KG:202:2024:16 Partnerschapsfictie bij de inkomensafhankelijke combinatiekorting
Publicatiedatum 15-05-2024, 10:19 | Laatste update 09-01-2025, 11:47 |
Aanleiding
A is alleenstaand zonder kinderen en staat ingeschreven op een woonadres in de Basisregistratie Personen (hierna: BRP). B komt tijdelijk samen met kind C bij A wonen. Zij wonen in een kalenderjaar gedurende ten minste zes maanden samen en voeren een gezamenlijke huishouding, maar B en C schrijven zich niet in op hetzelfde woonadres als A in de BRP. B en C staan in het geheel niet ingeschreven op een woonadres in de BRP. A heeft een lager arbeidsinkomen dan B. A en B zijn vrienden van elkaar, maar hebben verder geen relatie (gehad). Het kind heeft bij aanvang van het kalenderjaar de leeftijd van 12 jaar niet bereikt en zowel A als B hebben voldoende arbeidsinkomen.

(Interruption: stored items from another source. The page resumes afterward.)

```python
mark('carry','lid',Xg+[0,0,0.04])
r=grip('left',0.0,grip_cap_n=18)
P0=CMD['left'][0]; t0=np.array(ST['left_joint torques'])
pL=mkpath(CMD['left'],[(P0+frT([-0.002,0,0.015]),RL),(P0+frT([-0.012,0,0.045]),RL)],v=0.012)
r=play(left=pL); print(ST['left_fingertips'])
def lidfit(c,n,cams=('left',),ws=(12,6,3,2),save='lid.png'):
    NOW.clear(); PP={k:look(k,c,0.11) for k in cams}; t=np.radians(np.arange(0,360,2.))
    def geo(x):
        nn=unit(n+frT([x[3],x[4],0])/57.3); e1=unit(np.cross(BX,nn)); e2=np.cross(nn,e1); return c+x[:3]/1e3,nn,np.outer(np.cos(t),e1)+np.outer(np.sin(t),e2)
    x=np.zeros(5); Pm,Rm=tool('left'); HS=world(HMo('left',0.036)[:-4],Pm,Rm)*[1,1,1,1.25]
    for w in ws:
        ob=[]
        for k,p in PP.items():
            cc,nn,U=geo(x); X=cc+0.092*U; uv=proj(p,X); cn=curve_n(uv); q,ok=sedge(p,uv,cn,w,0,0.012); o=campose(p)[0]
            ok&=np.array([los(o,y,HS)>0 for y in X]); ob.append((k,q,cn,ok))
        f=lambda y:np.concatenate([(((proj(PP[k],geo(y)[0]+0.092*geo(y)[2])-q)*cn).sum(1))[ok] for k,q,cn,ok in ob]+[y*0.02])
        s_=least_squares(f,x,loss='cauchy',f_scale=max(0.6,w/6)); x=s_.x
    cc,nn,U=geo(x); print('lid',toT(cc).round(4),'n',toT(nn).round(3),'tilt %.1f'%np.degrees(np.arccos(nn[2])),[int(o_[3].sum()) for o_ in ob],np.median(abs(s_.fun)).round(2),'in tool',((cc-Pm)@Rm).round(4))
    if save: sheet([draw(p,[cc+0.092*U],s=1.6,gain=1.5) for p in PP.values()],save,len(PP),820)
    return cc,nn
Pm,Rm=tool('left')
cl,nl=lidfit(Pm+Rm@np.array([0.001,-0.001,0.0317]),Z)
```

Voor de toepassing van de inkomensafhankelijke combinatiekorting (hierna: IACK) geldt dat met een partner wordt gelijkgesteld degene die ten minste zes maanden op hetzelfde woonadres als de belastingplichtige verblijft en uitsluitend door het ontbreken van een inschrijving op hetzelfde woonadres in de BRP niet als partner in de zin van artikel 1.2 van de Wet inkomstenbelasting 2001 (hierna: Wet IB 2001) wordt aangemerkt (hierna aangeduid als: partnerschapsfictie).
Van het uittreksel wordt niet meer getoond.